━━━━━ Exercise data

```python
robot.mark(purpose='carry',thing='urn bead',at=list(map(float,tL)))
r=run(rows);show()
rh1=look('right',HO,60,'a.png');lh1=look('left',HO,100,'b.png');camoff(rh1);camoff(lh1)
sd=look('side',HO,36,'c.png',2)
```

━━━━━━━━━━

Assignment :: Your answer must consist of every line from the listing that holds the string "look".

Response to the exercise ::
rh1=look('right',HO,60,'a.png');lh1=look('left',HO,100,'b.png');camoff(rh1);camoff(lh1)
sd=look('side',HO,36,'c.png',2)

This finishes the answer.